区分陈述和断言对明确论证的主张有以下几点重要意义:
其一,便于识别论证的主张。通常我们会从推理的角度,根据引导结论的标志词来识别论证的主张。这样的标志词诸如“所以”、“因此”、“可见”、“显然”、“由此证明”、“由此可见”、“简而言之”、“总而言之”等等,位于这些标志词后面的陈述便是结论。然而,在许多情况下,论证的文字和语言材料会省略引导结论的标志词,尤其是那些喜欢开门见山的作者,把想要论证的东西放在开篇,这时作者若使用引导结论的标志词就显得滑稽可笑。寻找主张的另一条线索是关注断定陈述的断定词。例如:
我认为 ,《老子》的年代晚于孔子很久。
依我看来 ,浪漫的爱是为操纵女人而设计的。
我们必须承认 :贫富的差别越来越大。
荀卿的名学, 完全是 演绎法。
对于“孔子以前无私人著述之事”, 我深表怀疑 。
替古人的著作做“凡例”, 那是很危险的事业,我想是劳而无功的工作 。
中国经济的发展会给美国带来威胁。 可是天晓得,这一观点实在一无是处 。
我们不可能 通过实际的经验来决定什么是最大的、什么是最小的实际事物。
在上述表达主张的断言中,断定陈述的标志词是明显的。当然,这些标志词也常被省略,在此情况下,通常借助于上下文的语境可以使中心论点变得明朗。总之,区分陈述和断言会为我们识别论证的主张带来更多的线索。
其二,便于澄清某一主张的确切意义。区分陈述和断言能够使我们对陈述进行独立的研究,通过分析哪些陈述之间具有矛盾关系、哪些陈述之间具有蕴涵关系、哪些陈述之间具有等值关系等,澄清某一主张的确切意义以及不同的主张对立或一致的程度。对陈述的断定有肯定和否定两种形式,如果不考虑断定的程度问题和其他语境因素,对陈述持肯定的观点就等于陈述所表达的观点,而对陈述持否定的观点则会产生较大的变化。例如:“说《老子》是春秋末期的作品,并且是老子所作,这是荒唐的。”这一断言的确切意思是什么?

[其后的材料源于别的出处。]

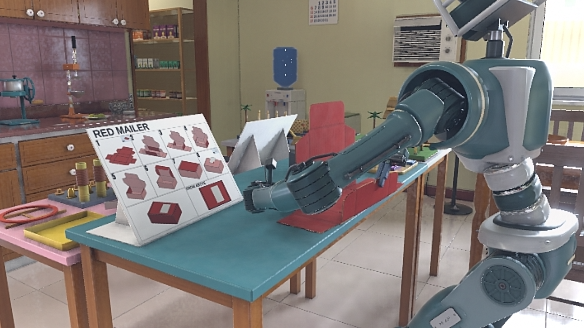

(1)《老子》既不是春秋末期的作品,也不是老子所作。
(2)《老子》是春秋末期的作品,但是,它不是老子所作。
(3)《老子》不是春秋末期的作品,但是,它是老子所作。
(4)《老子》不是春秋末期的作品,或者,它不是老子所作。
陈述(1)、(2)、(3)都是这一断言的含义,而陈述(4)则囊括了前三个陈述的含义,它所表达的是这一断言的准确含义。有趣的是,前三种主张各自所需要提供的理由,要比主张陈述(4)强得多。陈述(2)和陈述(3)表达的观点正相反,持这两种主张的人需要提供截然不同的证据来支持他们各自的主张。

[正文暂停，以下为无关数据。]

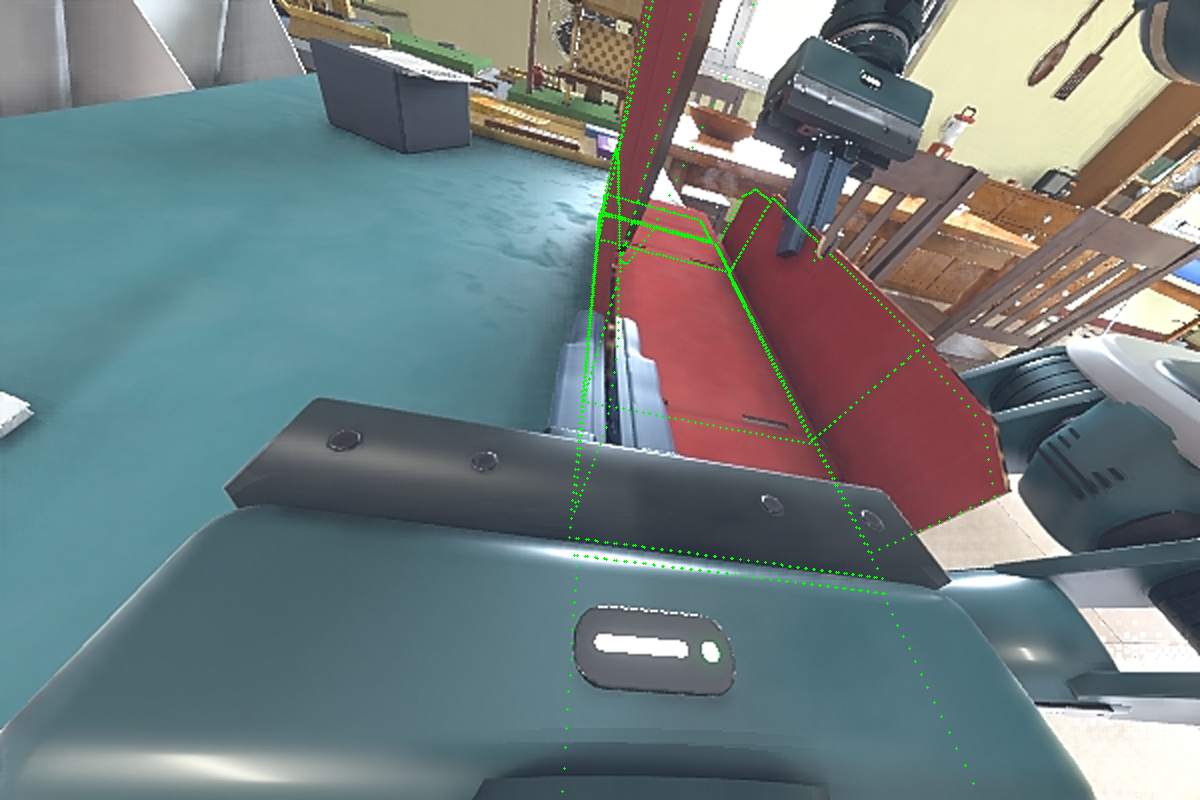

其三,便于我们明确主张的断定程度。在论证中,对陈述的断定有不同的方式。从断定程度上看,有较强的断定方式,例如:“顾先生(顾颉刚)说《吕氏春秋》‘简直把《老子》五千言的三分之二都吸收进去了’, 这是骇人听闻的控诉 !”也有相对较弱的断定方式,例如:“这样看来,颉刚说的《老子》五千言有三分之二被吸收在《吕氏春秋》里, 这是不能成立的 。” 〔4〕 从论证策略上说,对主张的断定程度制约着根据和理由的强弱,对主张的断定程度越强,对维护这一主张的理由的要求就越高。这就好比到银行去借钱,贷款15万元,以价值20万元的房子做抵押可能是恰当的,若同样以这套房子做抵押提出借贷150万元的要求,不但不会达成协议,恐怕还会被银行的人士耻笑。

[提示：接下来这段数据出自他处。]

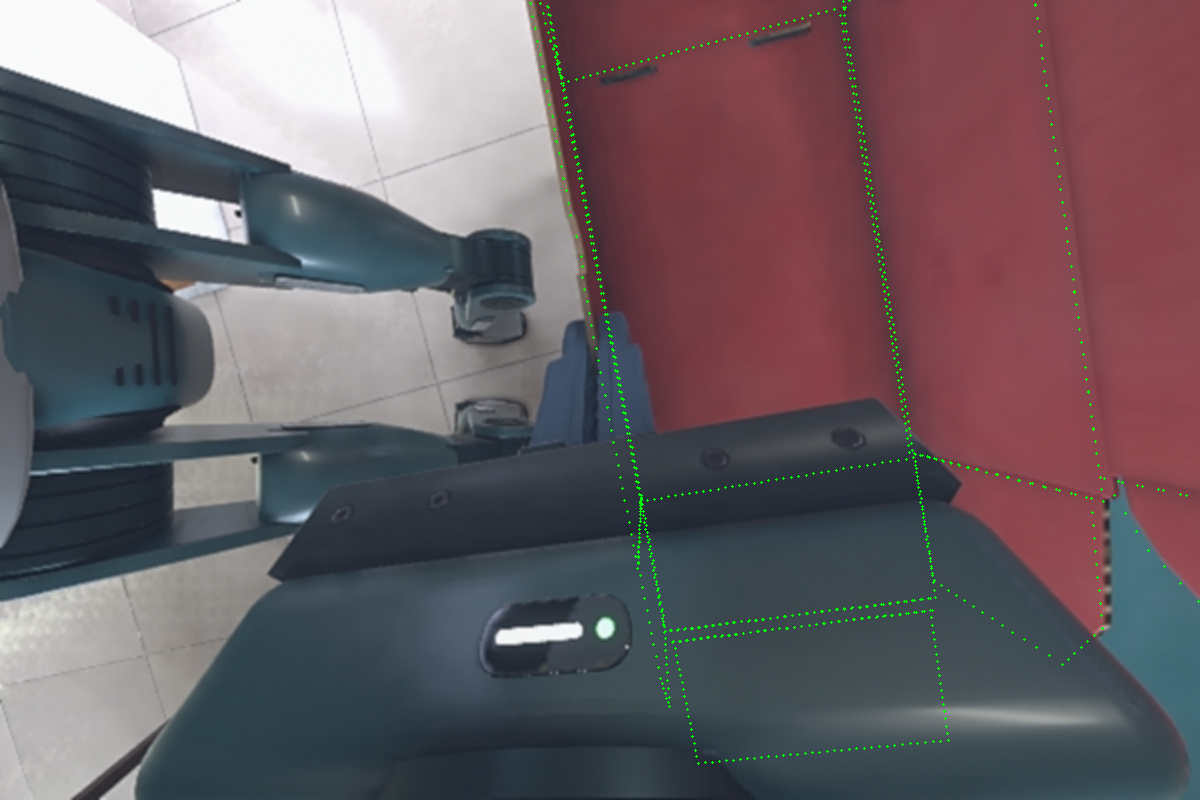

明确主张的断定程度和范围对评估论证的合理性有战略意义。在同一论证过程中,尤其是那些长篇大论,论证的主张不止在开头或结尾说一遍,经常在论证过程中重申其论点。重申论点时,主张的力度以及主张所涉及的范围可能会有微妙的变化,尤其是作者在为当初设立的论证目标提供理由而感到力不从心的时候,常常会对他或她所坚持的主张进行修正。如果这种变化较大,就会破坏论证的同一性。